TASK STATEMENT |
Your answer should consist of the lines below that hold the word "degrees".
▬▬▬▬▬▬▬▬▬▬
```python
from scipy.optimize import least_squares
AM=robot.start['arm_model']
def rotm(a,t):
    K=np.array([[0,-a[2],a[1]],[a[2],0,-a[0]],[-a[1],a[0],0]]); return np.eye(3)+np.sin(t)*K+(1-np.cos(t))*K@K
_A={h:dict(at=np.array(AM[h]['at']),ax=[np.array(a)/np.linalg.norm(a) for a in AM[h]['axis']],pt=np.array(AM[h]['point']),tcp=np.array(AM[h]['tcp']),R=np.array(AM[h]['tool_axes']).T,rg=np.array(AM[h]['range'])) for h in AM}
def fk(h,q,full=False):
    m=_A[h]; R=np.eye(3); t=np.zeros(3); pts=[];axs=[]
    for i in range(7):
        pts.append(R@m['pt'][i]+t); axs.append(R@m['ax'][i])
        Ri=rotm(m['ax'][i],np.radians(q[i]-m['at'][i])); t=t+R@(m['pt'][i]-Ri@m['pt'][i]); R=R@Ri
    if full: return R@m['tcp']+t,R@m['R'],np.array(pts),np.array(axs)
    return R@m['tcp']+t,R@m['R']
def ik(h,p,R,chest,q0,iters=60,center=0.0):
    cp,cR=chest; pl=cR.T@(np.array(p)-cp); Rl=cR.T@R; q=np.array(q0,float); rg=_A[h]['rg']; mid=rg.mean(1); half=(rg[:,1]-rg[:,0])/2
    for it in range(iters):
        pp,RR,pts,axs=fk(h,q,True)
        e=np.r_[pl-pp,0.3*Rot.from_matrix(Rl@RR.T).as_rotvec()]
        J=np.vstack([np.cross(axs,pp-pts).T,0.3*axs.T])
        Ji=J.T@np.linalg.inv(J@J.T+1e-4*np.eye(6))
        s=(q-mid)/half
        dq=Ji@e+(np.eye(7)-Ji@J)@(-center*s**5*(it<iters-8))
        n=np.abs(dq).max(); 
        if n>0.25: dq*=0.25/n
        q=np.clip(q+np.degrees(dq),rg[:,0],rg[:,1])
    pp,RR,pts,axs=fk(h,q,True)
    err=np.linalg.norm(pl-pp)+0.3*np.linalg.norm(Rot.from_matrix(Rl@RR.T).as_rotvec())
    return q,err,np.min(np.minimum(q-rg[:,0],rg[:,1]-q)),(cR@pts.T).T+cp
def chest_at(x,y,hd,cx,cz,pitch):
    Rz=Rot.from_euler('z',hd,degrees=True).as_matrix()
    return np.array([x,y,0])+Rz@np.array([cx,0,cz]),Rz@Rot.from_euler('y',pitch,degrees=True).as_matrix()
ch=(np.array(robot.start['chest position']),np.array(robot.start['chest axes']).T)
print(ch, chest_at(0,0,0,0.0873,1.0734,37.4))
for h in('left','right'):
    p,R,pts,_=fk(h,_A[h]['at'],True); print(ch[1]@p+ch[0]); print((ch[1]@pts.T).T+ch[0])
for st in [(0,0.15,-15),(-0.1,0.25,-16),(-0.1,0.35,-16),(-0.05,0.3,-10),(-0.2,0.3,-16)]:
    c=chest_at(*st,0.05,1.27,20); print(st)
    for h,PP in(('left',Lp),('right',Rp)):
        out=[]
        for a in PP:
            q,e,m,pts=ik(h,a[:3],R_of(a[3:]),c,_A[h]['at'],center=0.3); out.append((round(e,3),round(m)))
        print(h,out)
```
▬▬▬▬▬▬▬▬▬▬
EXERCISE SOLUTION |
        q=np.clip(q+np.degrees(dq),rg[:,0],rg[:,1])
    Rz=Rot.from_euler('z',hd,degrees=True).as_matrix()
    return np.array([x,y,0])+Rz@np.array([cx,0,cz]),Rz@Rot.from_euler('y',pitch,degrees=True).as_matrix()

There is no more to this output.